「愛知県東部」で起きた地震をまとめてみた(1997年3月・最大震度5強ほか)

【はじめに】
この記事では、「愛知県東部」(の内陸部)を震源とする地震についてまとめていきます。2022年4月7日に震度4の地震が発生したことを受けての公開です。

「愛知県」周辺の地震について

まず気象庁の「震度データベース検索」で、「愛知県」周辺の地震についてざっくり把握しましょう。任意の領域で検索し、1919年以降に起きた中規模地震(M5以上)をプロットしました。約40例です。
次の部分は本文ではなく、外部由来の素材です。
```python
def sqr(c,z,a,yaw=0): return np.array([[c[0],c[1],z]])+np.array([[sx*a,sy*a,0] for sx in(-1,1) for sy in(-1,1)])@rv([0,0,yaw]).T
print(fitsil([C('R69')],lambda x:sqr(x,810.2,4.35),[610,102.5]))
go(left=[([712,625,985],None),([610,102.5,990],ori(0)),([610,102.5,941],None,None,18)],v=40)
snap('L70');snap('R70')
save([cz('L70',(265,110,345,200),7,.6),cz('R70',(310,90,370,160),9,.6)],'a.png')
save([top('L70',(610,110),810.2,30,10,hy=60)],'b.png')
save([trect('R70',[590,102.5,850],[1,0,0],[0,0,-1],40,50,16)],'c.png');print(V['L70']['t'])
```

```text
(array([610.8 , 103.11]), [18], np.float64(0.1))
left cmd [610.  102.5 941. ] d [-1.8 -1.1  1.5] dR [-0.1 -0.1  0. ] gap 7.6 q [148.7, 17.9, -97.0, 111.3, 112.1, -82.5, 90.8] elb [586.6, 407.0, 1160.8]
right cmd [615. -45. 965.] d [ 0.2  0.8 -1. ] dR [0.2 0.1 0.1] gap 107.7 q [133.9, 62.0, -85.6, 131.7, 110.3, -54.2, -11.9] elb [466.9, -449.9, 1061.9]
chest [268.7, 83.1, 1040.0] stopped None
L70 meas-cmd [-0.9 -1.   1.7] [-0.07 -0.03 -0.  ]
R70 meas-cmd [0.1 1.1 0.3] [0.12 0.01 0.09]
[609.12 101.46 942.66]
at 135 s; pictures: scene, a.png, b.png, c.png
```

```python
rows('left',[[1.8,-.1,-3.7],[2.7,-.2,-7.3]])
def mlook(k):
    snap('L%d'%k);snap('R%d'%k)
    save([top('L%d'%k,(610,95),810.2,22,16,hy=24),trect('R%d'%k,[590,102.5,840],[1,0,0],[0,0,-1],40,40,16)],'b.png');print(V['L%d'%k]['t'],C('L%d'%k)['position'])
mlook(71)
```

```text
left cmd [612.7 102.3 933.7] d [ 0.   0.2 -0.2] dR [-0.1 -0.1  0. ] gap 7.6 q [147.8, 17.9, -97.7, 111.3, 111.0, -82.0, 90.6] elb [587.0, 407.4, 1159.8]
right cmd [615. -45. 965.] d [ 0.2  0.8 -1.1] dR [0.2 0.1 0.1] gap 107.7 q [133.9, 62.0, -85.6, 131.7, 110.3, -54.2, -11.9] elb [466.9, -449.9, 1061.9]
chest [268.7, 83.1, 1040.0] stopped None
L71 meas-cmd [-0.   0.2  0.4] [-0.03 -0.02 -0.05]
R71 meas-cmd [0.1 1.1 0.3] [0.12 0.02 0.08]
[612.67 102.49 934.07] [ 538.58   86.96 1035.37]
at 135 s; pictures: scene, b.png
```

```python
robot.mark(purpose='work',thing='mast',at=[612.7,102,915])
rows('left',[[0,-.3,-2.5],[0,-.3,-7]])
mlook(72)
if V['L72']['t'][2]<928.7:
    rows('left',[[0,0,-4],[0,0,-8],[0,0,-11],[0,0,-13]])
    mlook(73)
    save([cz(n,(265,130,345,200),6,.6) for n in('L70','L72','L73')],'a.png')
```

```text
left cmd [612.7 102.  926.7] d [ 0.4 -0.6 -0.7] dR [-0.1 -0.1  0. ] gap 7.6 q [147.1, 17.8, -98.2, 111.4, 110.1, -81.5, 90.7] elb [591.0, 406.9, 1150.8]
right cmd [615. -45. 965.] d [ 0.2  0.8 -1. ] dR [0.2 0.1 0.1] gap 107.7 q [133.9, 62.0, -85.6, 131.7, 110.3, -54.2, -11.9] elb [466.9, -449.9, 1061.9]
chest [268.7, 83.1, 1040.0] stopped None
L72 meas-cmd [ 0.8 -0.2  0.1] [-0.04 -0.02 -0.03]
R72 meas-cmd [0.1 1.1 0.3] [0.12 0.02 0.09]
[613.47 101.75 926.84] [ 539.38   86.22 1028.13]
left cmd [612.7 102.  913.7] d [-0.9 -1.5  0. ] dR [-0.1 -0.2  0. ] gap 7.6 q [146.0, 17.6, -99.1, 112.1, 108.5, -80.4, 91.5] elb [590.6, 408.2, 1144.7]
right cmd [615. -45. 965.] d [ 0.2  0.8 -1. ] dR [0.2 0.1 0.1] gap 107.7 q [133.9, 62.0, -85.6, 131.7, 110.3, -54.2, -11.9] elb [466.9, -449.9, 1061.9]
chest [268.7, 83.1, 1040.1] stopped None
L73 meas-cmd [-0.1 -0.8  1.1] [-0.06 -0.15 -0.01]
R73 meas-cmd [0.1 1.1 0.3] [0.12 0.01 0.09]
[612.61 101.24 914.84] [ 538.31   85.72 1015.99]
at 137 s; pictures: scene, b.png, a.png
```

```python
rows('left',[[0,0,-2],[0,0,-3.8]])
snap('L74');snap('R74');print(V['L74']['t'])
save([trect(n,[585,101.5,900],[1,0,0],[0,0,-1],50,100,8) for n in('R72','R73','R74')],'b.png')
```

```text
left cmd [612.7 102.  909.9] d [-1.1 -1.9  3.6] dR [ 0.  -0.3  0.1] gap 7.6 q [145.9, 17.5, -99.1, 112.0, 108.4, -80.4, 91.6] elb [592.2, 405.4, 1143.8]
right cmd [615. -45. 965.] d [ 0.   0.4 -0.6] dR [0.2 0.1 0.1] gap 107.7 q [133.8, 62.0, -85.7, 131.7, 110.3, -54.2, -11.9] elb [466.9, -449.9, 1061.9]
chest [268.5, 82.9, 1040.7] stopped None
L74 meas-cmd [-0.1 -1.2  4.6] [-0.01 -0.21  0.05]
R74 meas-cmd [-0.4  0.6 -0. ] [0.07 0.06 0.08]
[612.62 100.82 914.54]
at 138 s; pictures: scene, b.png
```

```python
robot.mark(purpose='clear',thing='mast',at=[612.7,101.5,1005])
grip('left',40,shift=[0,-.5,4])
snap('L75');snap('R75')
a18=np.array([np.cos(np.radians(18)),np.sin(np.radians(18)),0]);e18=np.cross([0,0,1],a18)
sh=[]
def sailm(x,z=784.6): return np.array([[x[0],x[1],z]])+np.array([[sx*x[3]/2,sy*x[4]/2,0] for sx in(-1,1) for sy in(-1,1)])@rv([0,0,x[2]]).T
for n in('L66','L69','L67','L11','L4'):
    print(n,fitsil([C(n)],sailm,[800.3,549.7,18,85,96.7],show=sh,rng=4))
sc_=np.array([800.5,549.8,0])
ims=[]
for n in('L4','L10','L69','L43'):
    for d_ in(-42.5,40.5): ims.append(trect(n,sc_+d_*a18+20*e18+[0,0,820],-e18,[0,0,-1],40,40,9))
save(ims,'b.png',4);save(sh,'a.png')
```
(出典)気象庁 > 震度データベース検索 より検索結果画面

実はこのうち、大半は昭和時代までの地震です。1945年(昭和20年=終戦の年)に起きた三河地震という地震の余震が断層に沿って分布しているのが分かるかと思います。三河湾を斜めに貫くような点の集まりの部分です。

この三河地震では、当時の震度階級で「震度5(強震)」:上から2番目の強い揺れを気象台でも観測しています。戦時中で詳細は不明ですが、犠牲者は1,000名を超えたと伝わります。

一方、気象庁の「震央地名」に基づくと、実は「愛知県東部」という内陸部分は結構狭い領域だったりします。下の図をご覧ください。

(出典)ホーム > 知識・解説 > 地震情報について > 地震情報で用いる震央地名(日本全体図) 一部分を加工し引用

「愛知県東部」と書かれている部分と、その左下にある3ブロック分の領域を合わせて「愛知県東部」という震央地名になっています。これは天気予報などともイメージが近いかと思います。では今度は、震央:愛知県東部で有感(震度1以上)となった地震を「震度データベース検索」にかけてみます。

(出典)気象庁 > 震度データベース検索 より検索結果画面

規模の大小を加味しなければ、かなりの数が広域に分布していることが分かります。ではここからは、規模の比較的大きかった地震を振り返っていくことに致しましょう。

中規模地震(M5以上)は片手で数えられる程度

今度は中規模地震(M5以上)に限定してみますと、こういった結果が出力されました。

(出典)気象庁 > 震度データベース検索 より検索結果画面

左下は画面上は「三河湾」に入りそう(1945/1/11・M5.6)なので、これを除くと、昭和以降で全部で4例となります。いずれも現在の新城市付近(深さ30~40km台)に集中しています。

(出典)気象庁 > 震度データベース検索 より検索結果画面

この4例と、2022年4月7日に起きた地震の震度を「気象官署」などに限定して纏めてみました。

観測点’47’58’97’18’22
静 岡
御前崎
浜 松×
伊良湖×
名古屋
岐 阜
 津

ここ100年での最大地震:1997年3月16日・M5.9・震度5強

この中では、最大震度5強を観測した1997年の地震がこの領域では一番目立った活動といえそうです。マグニチュード6に近い(Mj5.9)で、地震・震度計による観測網が整備され始めた1997年において、豊橋市内で震度5強を観測しています。

ちなみに、「名古屋地方気象台」で震度4を観測したのは、平成年間で2回(1997年のこの地震と2011年の東北地方太平洋沖地震)だけです。「伊良湖(田原市福江町)」に関しても、ここ半世紀では4例しかありません。

(出典)気象庁 > 震度データベース検索 より検索結果画面
 https://www.data.jma.go.jp/svd/eqdb/data/shindo/index.html#19970316145139

この地震では、東海地方だけでなく、首都圏や近畿圏でも震度2前後の揺れを観測しています。当時の観測網では新城市内唯一の観測点で「震度3」を観測したのみでしたが、極浅発地震ではないといえ、M5.9という規模であれば、その直上では強い揺れになっていてもおかしくなかったかと思います。

こういった地震(2022年4月現在において、7日に起きたよりも大きな地震が新城市内を震央として)起きたことがあることを今一度知っていただき、冷静に対応していただければと思います。